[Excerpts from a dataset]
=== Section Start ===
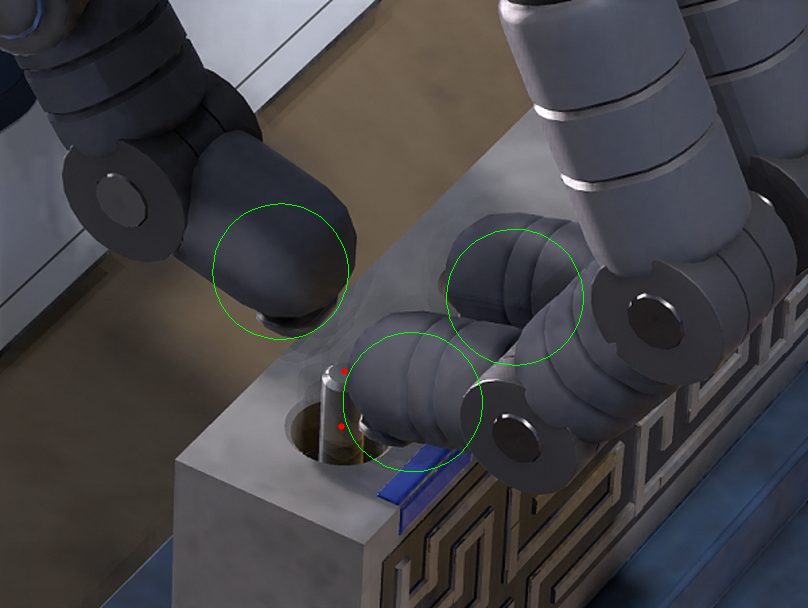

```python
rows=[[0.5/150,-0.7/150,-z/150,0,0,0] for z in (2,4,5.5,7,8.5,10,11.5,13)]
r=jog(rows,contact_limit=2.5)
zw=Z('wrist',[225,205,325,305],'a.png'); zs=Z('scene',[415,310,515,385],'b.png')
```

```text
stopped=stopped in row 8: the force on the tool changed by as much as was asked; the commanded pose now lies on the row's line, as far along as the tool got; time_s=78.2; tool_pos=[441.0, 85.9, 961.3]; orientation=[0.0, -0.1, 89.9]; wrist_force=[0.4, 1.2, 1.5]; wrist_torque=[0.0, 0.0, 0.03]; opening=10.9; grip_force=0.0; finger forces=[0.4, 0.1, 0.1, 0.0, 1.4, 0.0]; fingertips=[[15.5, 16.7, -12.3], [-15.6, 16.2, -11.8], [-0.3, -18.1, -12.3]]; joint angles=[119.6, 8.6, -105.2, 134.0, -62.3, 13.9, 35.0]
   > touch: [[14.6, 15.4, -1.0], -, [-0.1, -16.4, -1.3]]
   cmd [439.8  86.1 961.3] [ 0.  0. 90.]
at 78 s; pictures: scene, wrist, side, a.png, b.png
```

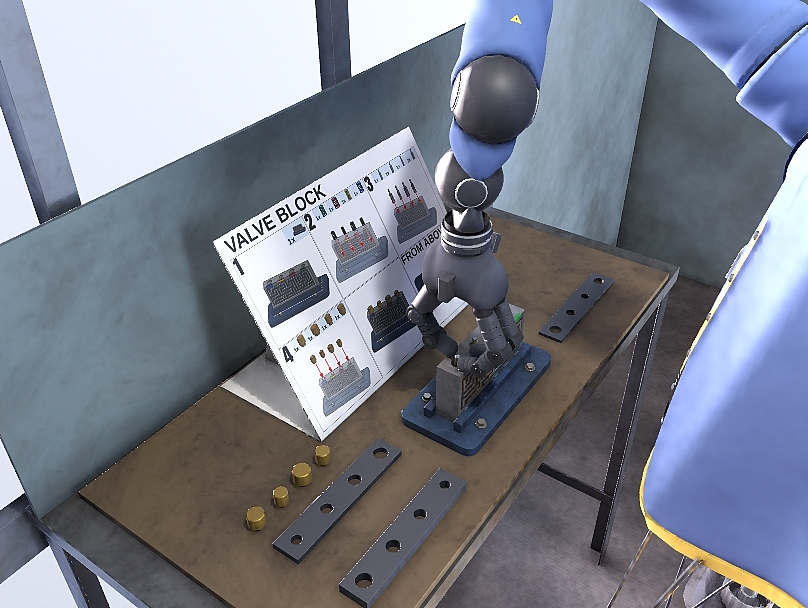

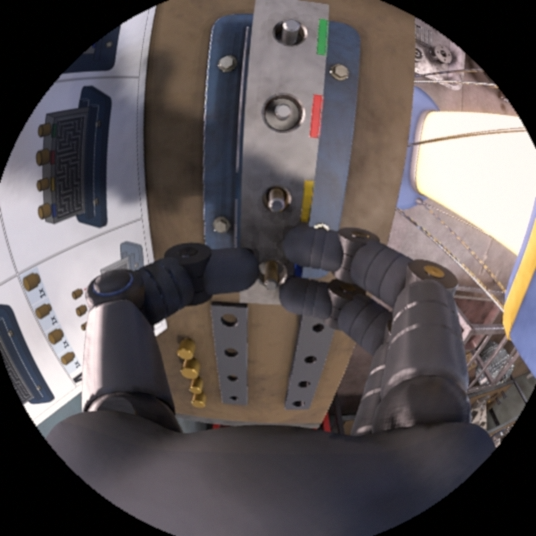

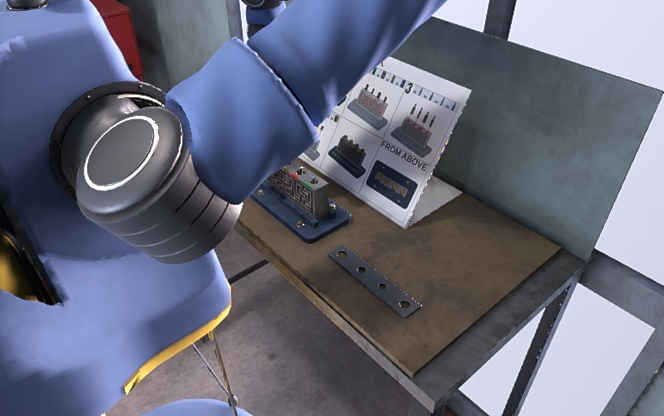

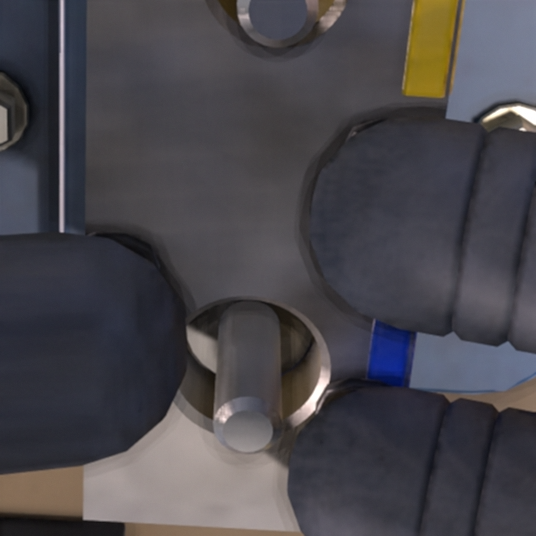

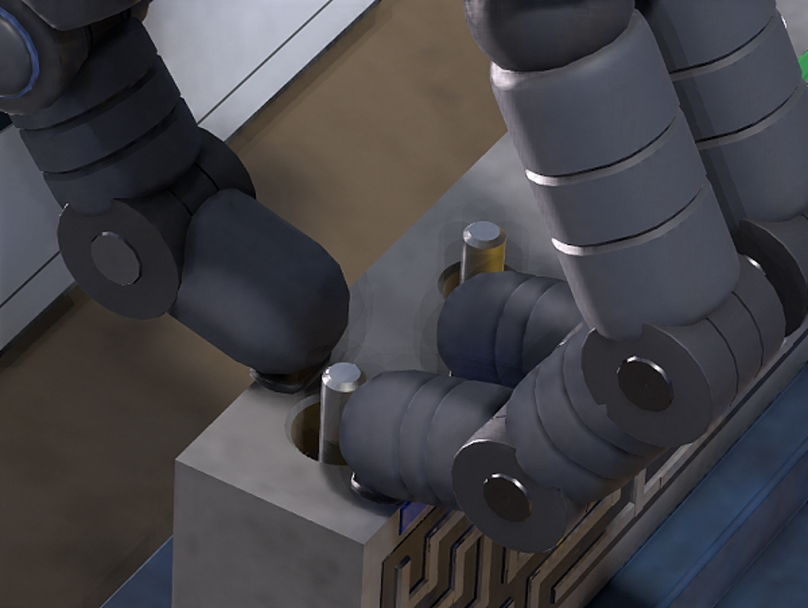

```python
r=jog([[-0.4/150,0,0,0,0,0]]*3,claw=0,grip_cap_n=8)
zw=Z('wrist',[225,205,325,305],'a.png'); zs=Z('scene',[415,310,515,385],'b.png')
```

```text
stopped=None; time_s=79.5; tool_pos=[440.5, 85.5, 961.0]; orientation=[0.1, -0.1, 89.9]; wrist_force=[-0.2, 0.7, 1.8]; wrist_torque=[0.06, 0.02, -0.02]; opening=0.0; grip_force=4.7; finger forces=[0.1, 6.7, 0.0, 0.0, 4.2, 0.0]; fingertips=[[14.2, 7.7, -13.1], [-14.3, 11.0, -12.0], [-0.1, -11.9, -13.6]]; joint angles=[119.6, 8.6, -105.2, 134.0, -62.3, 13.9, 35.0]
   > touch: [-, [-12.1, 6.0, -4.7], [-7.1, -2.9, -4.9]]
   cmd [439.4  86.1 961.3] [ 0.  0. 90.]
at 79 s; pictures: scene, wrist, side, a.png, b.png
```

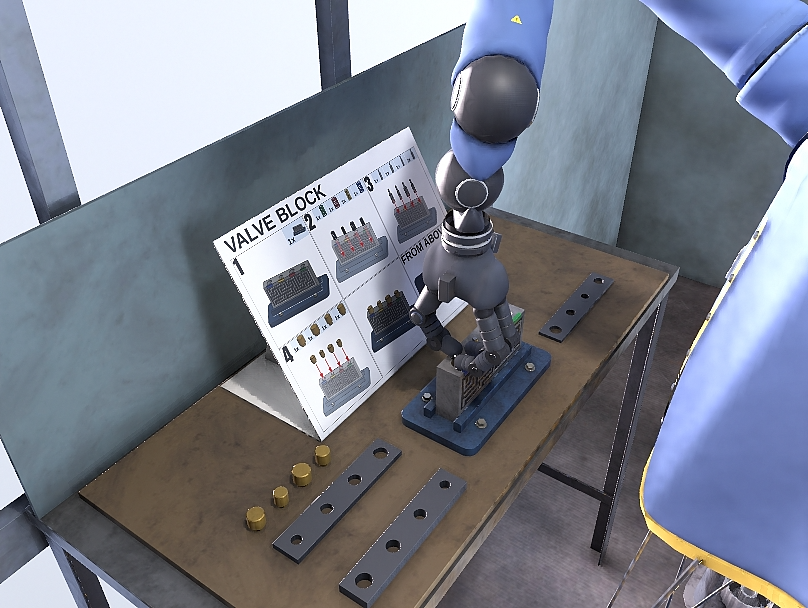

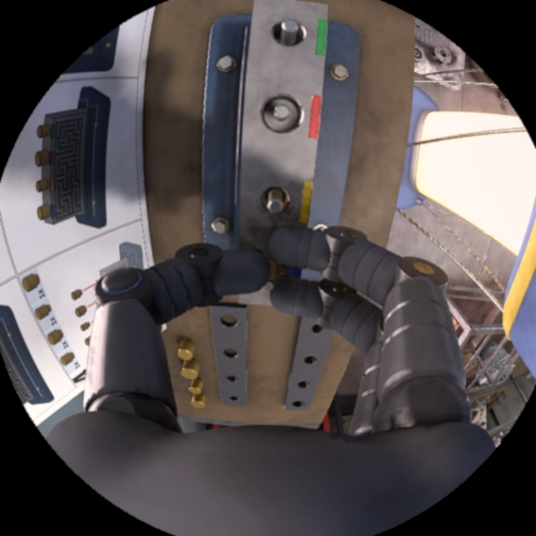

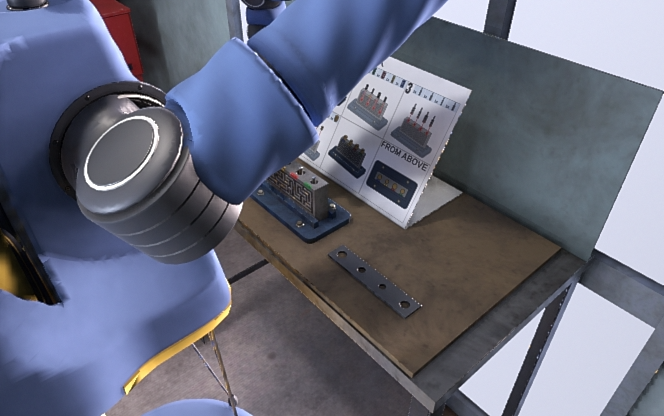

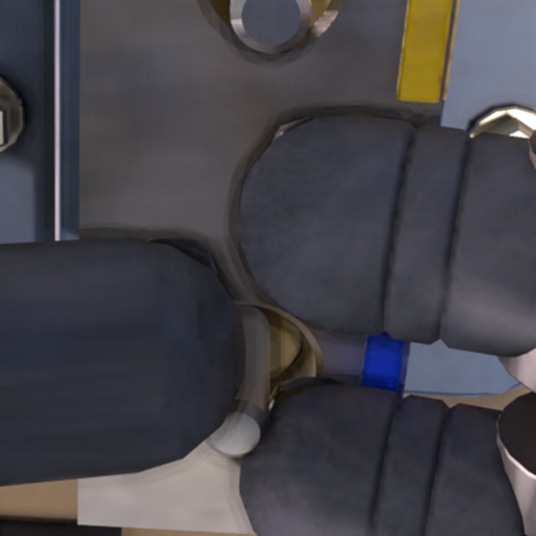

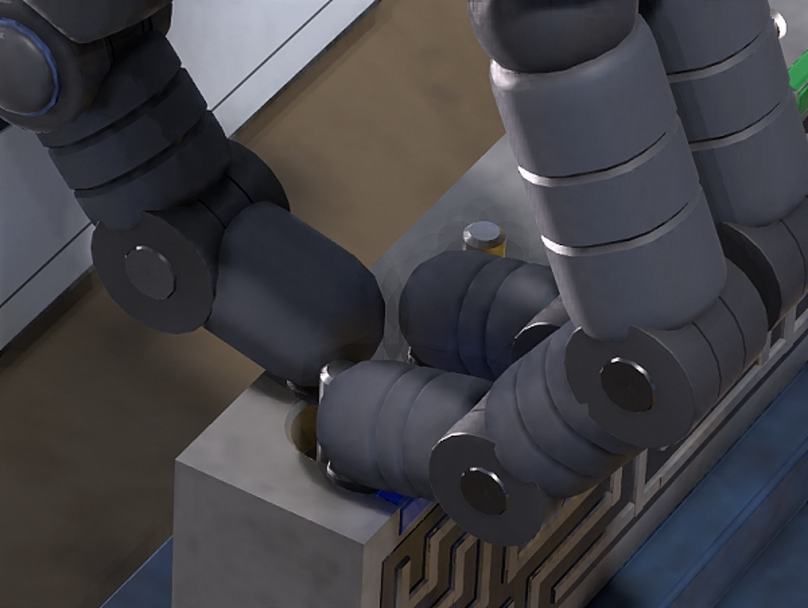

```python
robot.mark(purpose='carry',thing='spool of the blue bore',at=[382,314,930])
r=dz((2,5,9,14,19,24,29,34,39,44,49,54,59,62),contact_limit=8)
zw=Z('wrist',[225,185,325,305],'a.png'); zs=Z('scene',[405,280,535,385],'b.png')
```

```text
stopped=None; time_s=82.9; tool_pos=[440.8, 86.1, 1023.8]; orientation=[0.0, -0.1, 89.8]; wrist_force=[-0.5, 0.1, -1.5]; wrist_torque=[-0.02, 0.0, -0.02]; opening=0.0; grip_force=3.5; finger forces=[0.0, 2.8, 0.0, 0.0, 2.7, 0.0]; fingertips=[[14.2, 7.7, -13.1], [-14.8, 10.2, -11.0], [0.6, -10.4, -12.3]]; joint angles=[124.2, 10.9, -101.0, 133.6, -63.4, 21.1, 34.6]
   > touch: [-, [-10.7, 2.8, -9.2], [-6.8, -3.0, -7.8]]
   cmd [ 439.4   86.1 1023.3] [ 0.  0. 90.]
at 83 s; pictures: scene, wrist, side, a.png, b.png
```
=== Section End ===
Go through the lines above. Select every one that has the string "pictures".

at 78 s; pictures: scene, wrist, side, a.png, b.png
at 79 s; pictures: scene, wrist, side, a.png, b.png
at 83 s; pictures: scene, wrist, side, a.png, b.png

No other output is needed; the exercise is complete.